EDIT:  This post was the first in a three-part series.  Here are the links to Part Two and Part Three.

Usually, I try to avoid or deflate comparisons between businesses and public schools.  There are some fundamental differences that invalidate many comparisons.  These differences have to do with the mission, mandates, governance, and moral imperatives that are part of the DNA of public education in ways that are entirely different from private enterprise.

However, in recent months, I’ve grown increasingly interested in some of the writing I see about business, management, and human resources.  While the institutions are not entirely comparable, I think that there are similarties between schools and businesses when we look at something more basic: how do people work together?

Interestingly enough, I’m finding that some business gurus offer advice about effective management and labor practices that, to my ear, sound quite a bit like the advice of our best educational leaders.  I hear plenty of talk about autonomy, choice, trust, and empowerment.  Yet, when education reformers and critics claim that schools should be more like businesses, it seems like I keep hearing talk about tightening up accountability, imposing the will of management down through the education hierarchy, strict alignment with and adherence to a master plan, and similar ideas.

So, in this blog post, (and Part Two, coming later), let’s look at some samples of what business experts are saying about the workplace when they don’t know teachers are listening!

How about beginning at the Wall Street Journal?  Earlier this year, they editorialized about the need for toughening up evaluations for teachers – and I happen to agree that most teachers are inadequately evaluated.  I have no quarrel with their observation of the problem, but want to suggest an approach that would probably shock the Journal’s editorial board and many of their readers: maybe teachers should not actually undergo a corporate style annual performance review with their principal.  Crazy, no?  Well, I read about it in… the Wall Street Journal.  “Get Rid of the Performance Review!” is a fascinating article by Dr. Samuel Culbert of UCLA’s Anderson School of Management.  He argues,

To my way of thinking, a one-side-accountable, boss-administered review is little more than a dysfunctional pretense. It’s a negative to corporate performance, an obstacle to straight-talk relationships, and a prime cause of low morale at work. Even the mere knowledge that such an event will take place damages daily communications and teamwork. (emphasis in original)

Communications and teamwork are the sine que non of school improvement, but there’s a chorus of we-know-better-than-you business-driven education reformers who seem not to understand that.  And for those who suggest performance pay and student test-scores are the key to improved evaluations, I offer this perspective from Culbert:

I believe it’s immoral to maintain the facade that annual pay and performance reviews lead to corporate improvement, when it’s clear they lead to more bogus activities than valid ones. Instead of energizing individuals, they are dispiriting and create cynicism. Instead of stimulating corporate effectiveness, they lead to just-in-case and cover-your-behind activities that reduce the amount of time that could be put to productive use. Instead of promoting directness, honesty and candor, they stimulate inauthentic conversations in which people cast self-interested pursuits as essential company activities. (emphasis added)
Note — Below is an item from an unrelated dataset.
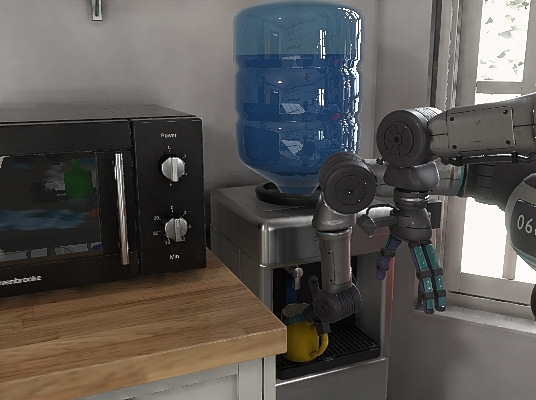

When teachers make this argument, it’s seen as self-serving.  If Culbert’s analysis would hold true in educational settings, and I believe it would, then business-minded education stakeholders should rethink some of their assumptions.  If they don’t want to listen to us, perhaps a management expert on the pages of the Wall Street Journal can get through.

Culbert does offer an alternative to the annual performance review, one that sounds highly appealing for use in education:

The alternative to one-side-accountable, boss-administered/subordinate-received performance reviews is two-side, reciprocally accountable, performance previews. (emphasis in original)

Let me explain.

The boss’s assignment is to guide, coach, tutor, provide oversight and generally do whatever is required to assist a subordinate to perform successfully. That’s why I claim that the boss-direct report team should be held jointly accountable for the quality of work the subordinate performs. I’m sick and tired of hearing about subordinates who fail and get fired, while bosses, whose job it was to ensure subordinate effectiveness, get promoted and receive raises in pay.

Holding performance previews eliminates the need for the boss to spout self-serving interpretations about what already has taken place and can’t be fixed. Previews are problem-solving, not problem-creating, discussions about how we, as teammates, are going to work together even more effectively and efficiently than we’ve done in the past. They feature descriptive conversations about how each person is inclined to operate, using past events for illustrative purposes, and how we worked well or did not work well individually and together.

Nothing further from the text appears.